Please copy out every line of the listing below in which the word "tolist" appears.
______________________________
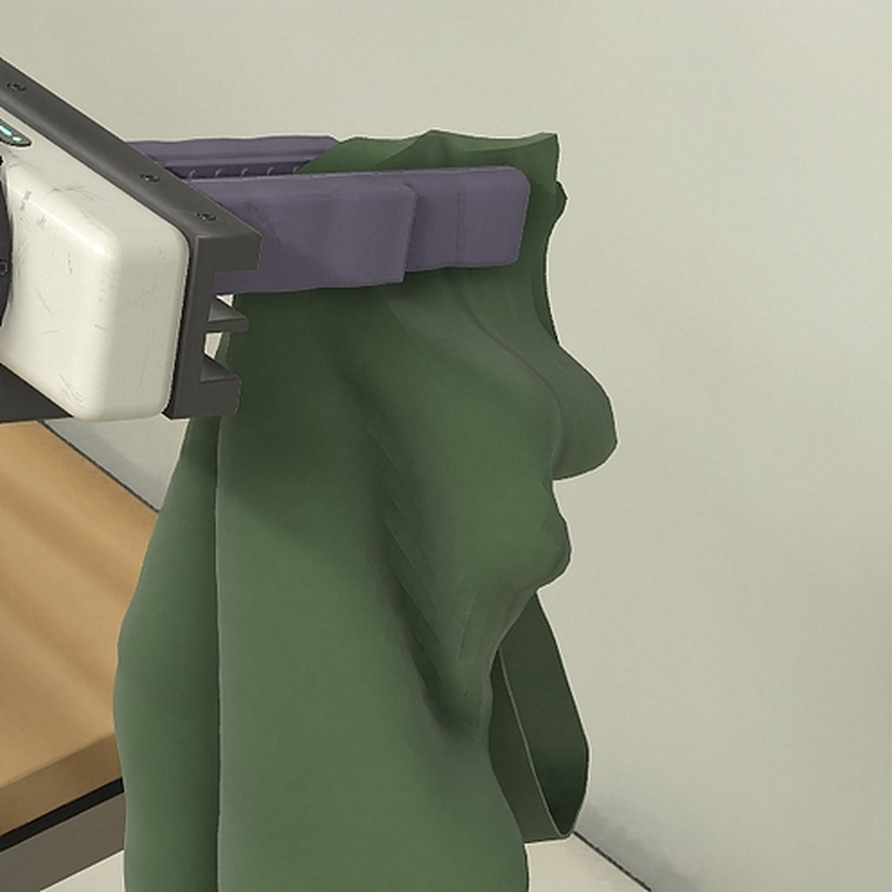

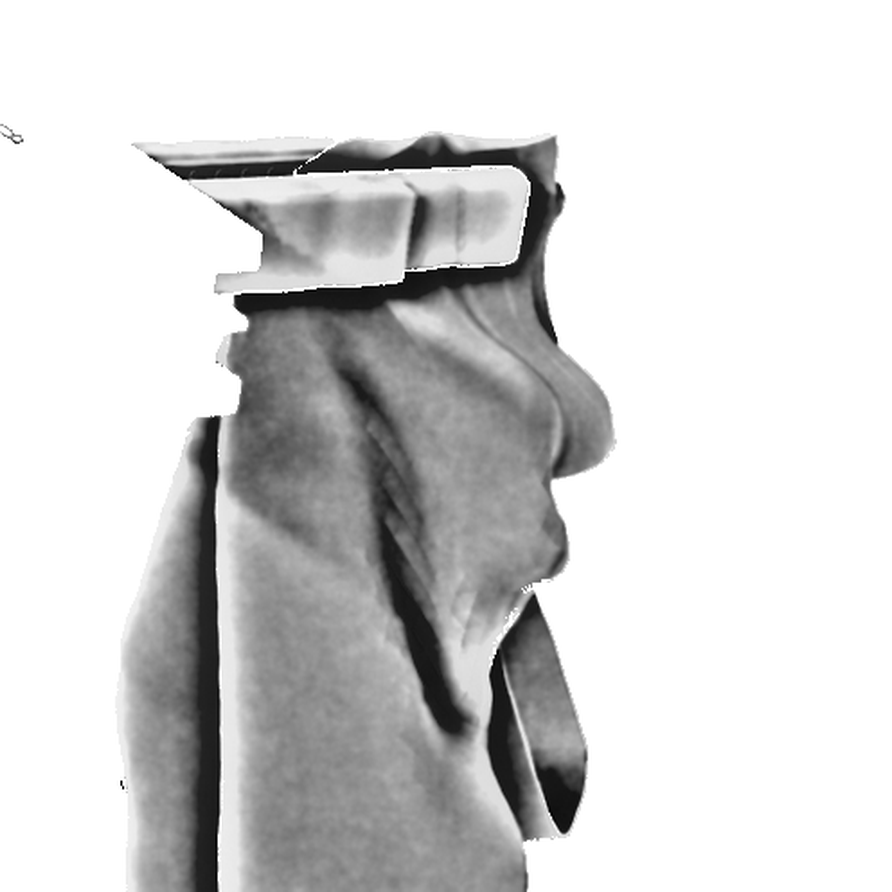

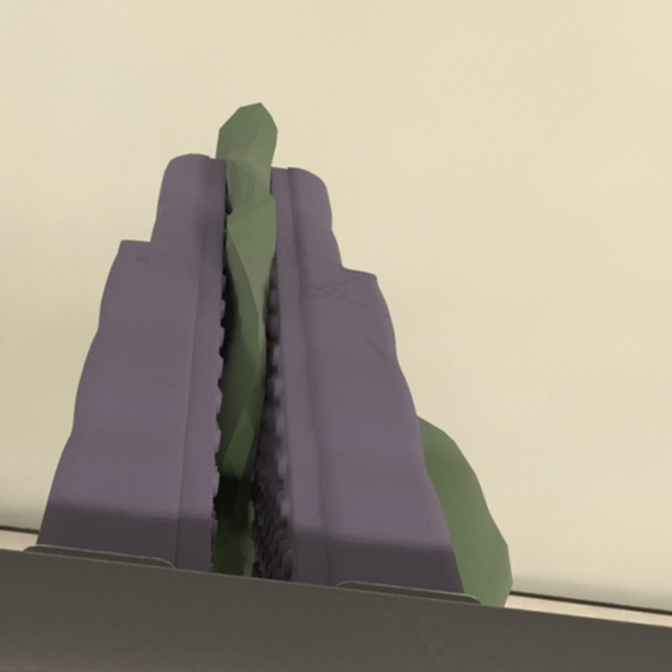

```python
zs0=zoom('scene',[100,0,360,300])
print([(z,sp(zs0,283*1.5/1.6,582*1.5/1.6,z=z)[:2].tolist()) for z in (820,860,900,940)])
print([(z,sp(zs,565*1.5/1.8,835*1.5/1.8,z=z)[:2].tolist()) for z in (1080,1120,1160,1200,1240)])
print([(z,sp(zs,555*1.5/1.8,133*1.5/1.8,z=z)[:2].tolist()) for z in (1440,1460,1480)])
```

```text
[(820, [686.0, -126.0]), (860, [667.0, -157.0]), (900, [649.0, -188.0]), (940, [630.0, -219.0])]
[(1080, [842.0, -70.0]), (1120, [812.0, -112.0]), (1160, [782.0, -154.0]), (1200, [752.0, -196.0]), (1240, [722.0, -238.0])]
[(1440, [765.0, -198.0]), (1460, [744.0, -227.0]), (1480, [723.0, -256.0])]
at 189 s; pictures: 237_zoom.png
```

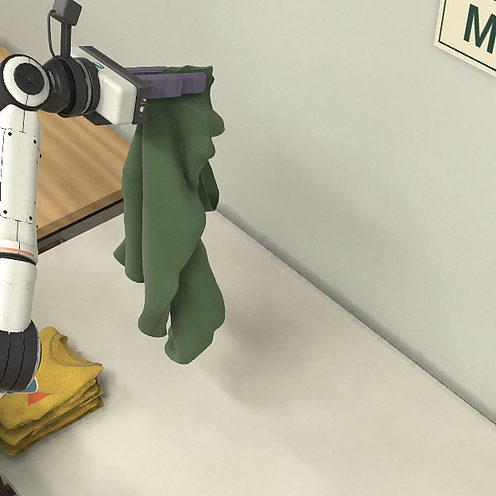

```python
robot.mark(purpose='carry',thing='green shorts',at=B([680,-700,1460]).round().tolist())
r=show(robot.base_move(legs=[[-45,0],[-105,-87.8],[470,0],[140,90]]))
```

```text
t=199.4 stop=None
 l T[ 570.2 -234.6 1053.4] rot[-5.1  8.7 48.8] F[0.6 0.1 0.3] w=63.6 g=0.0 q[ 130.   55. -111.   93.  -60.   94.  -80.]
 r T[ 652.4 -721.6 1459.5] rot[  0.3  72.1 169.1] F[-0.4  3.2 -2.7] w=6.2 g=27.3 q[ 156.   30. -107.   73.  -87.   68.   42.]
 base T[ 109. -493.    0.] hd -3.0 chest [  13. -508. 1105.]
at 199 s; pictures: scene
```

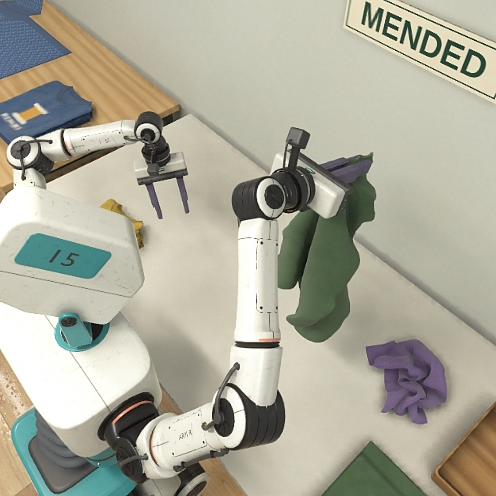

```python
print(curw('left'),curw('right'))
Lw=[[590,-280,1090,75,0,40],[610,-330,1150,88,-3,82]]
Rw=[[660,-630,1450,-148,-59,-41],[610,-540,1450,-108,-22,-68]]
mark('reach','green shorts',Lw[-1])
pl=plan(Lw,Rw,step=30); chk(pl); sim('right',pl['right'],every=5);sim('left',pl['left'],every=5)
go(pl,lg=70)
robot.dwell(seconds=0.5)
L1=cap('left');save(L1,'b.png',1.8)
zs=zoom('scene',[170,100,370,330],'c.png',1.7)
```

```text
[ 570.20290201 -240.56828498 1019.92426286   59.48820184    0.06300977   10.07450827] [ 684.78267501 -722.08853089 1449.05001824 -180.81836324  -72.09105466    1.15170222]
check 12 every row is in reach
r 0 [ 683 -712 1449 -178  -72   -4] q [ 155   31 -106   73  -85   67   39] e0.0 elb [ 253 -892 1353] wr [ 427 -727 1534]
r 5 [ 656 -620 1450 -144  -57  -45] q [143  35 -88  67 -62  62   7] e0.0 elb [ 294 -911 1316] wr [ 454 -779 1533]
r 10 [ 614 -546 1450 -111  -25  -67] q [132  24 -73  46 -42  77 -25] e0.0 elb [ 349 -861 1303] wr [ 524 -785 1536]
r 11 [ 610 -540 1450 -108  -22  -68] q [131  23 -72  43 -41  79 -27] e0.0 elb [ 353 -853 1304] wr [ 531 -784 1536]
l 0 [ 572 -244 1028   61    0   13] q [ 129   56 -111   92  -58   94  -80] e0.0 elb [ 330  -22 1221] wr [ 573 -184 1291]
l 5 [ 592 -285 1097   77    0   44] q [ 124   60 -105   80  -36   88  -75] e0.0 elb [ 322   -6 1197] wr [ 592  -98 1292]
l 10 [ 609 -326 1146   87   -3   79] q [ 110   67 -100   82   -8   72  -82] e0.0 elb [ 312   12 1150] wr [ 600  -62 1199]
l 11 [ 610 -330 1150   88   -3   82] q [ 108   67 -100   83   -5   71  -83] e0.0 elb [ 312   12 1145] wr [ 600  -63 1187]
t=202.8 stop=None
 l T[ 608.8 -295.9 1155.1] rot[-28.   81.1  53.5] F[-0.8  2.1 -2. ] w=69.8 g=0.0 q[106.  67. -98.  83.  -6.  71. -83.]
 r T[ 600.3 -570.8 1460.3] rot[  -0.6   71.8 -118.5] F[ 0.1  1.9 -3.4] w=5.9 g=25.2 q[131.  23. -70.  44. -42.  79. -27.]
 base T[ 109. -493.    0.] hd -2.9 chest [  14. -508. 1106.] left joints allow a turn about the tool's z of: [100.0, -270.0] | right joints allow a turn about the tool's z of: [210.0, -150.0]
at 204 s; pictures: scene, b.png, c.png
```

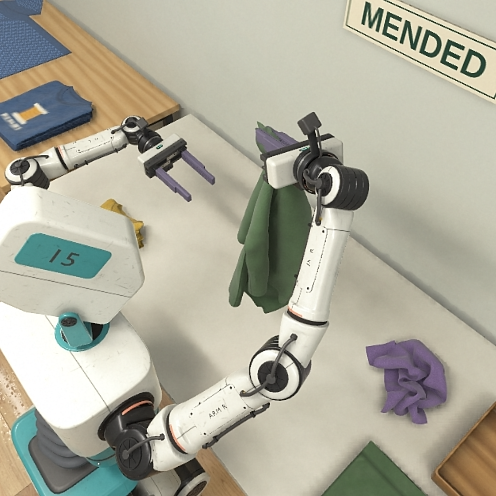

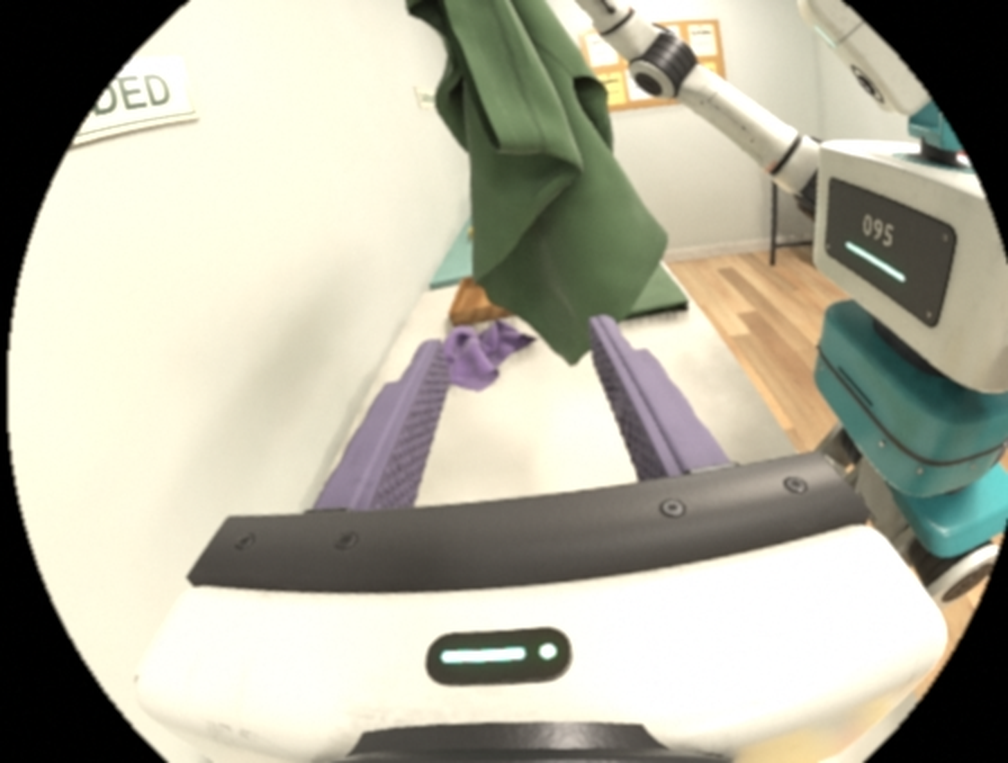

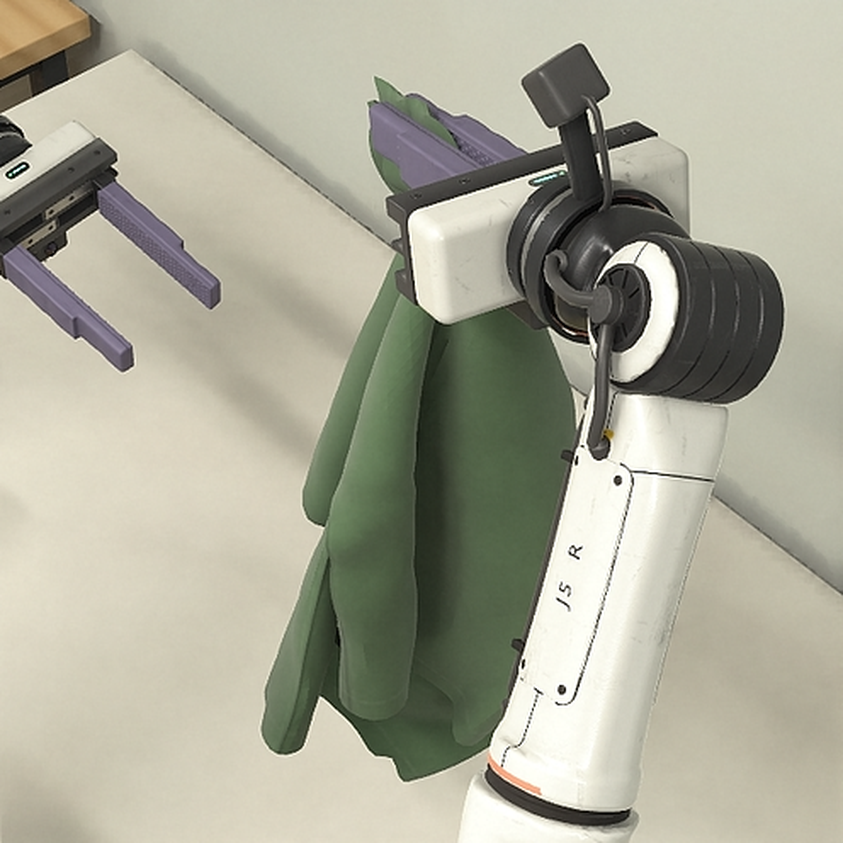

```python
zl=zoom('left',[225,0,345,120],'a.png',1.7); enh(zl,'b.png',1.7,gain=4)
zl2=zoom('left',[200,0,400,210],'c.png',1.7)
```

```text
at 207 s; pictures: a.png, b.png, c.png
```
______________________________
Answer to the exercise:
print([(z,sp(zs0,283*1.5/1.6,582*1.5/1.6,z=z)[:2].tolist()) for z in (820,860,900,940)])
print([(z,sp(zs,565*1.5/1.8,835*1.5/1.8,z=z)[:2].tolist()) for z in (1080,1120,1160,1200,1240)])
print([(z,sp(zs,555*1.5/1.8,133*1.5/1.8,z=z)[:2].tolist()) for z in (1440,1460,1480)])
robot.mark(purpose='carry',thing='green shorts',at=B([680,-700,1460]).round().tolist())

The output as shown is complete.